In 1912, James Oppenheim commemorated the struggle of striking textile workers in Lawrence, Massachusetts with a poem inspired by a banner carried by young women mill hands. The banner read, "We want bread and roses, too," affirming the biblical adage, "Man does not live by bread alone." Set to music by Mimi Farina and recorded by Judy Collins, the poem found new meaning in the 70s. The theme was adopted by New York's District 1199 of the National Union of Hospital and Health Care Employees for an unprecedented two-year project celebrating the arts and humanities that remains an annual event. With more than 70% of the district membership's being black or Hispanic, and almost 85% women, Davis chose an unidentified beautiful young black woman as his model. His painting of her, garlanded with wheat stalks and roses, became an icon of the period.

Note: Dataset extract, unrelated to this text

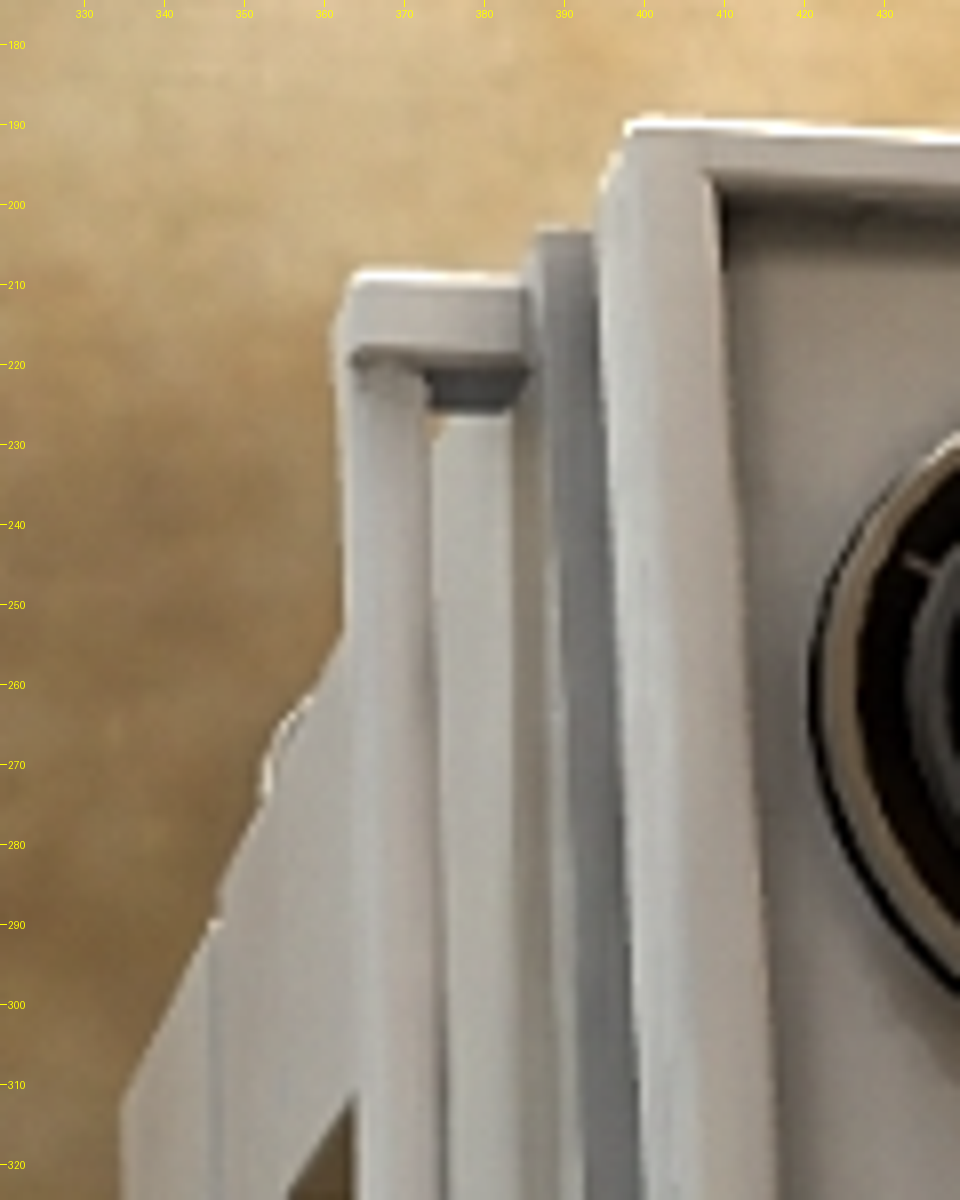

Benjamin Disraeli (1804-1881) was an English statesman and novelist whose writing and speeches were marked equally by sharp wit, individual style and conservative convictions. As played by Ian McShane in the Masterpiece Theater series and captured here in an inimitable Davis portrait, you can almost hear him sounding forth on his trust of democratic Toryism, his belief in social reform and his pride in empire and crown.
Between 1975 and 1991, Davis created 51 posters for the New York Public Theater, the organization responsible for the free summer performances of Shakespeare in Central Park's open-air Delacorte Theater. One of the two plays offered during the 20th anniversary season was Henry V. Davis captures the countenance of Paul Rudd as the troubled young monarch.
Printed in 1982, it promotes the PBS Masterpiece Theatre production I Remember Nelson. This Davis portrait of Kenneth Coltey playing Admiral Horatio Nelson emphasizes the heroic side of the man who was both a naval genius and a notorious figure of scandal.
The image of Leonard Crow Dog, Sioux medicine man and prominent figure in the Native American community, advertises a documentary film concerning Sioux grievances with the U.S. government after the shameful violence of Wounded Knee. Accented with Davis' trademark stencil lettering, the portrait is full of dignity and silent outrage – a superb addition to his gallery of proud faces.
Poster portraits of the play's two leads: a pensive Meryl Streep with late actor John Cazale glowing in the background. Between 1975 and 1991, Davis created 51 posters for the New York Public Theater, the organization responsible for the free summer performances of Shakespeare in Central Park's open-air Delacorte Theater.
In 1979, MUSE (Musicians United for Safe Energy) organized five sold-out concerts at Madison Square Garden in an effort to activate anti-nuclear legislation. 40 artists performed, including a reunited Crosby, Stills and Nash; Bruce Springsteen; Jackson Browne; Bonnie Raitt; and James Taylor. As part of their fundraising effort, MUSE invited four famous New York City-based artists to create anti-nuclear or safe energy posters to be sold during the concerts. Unfortunately, the elaborate printing process was not completed until weeks after the event, and the posters were left in storage to be forgotten—until now. Paul Davis' solemn interpretation recalls early American paintings by artists like Grant Wood—but made contemporary with the clean border and typeface.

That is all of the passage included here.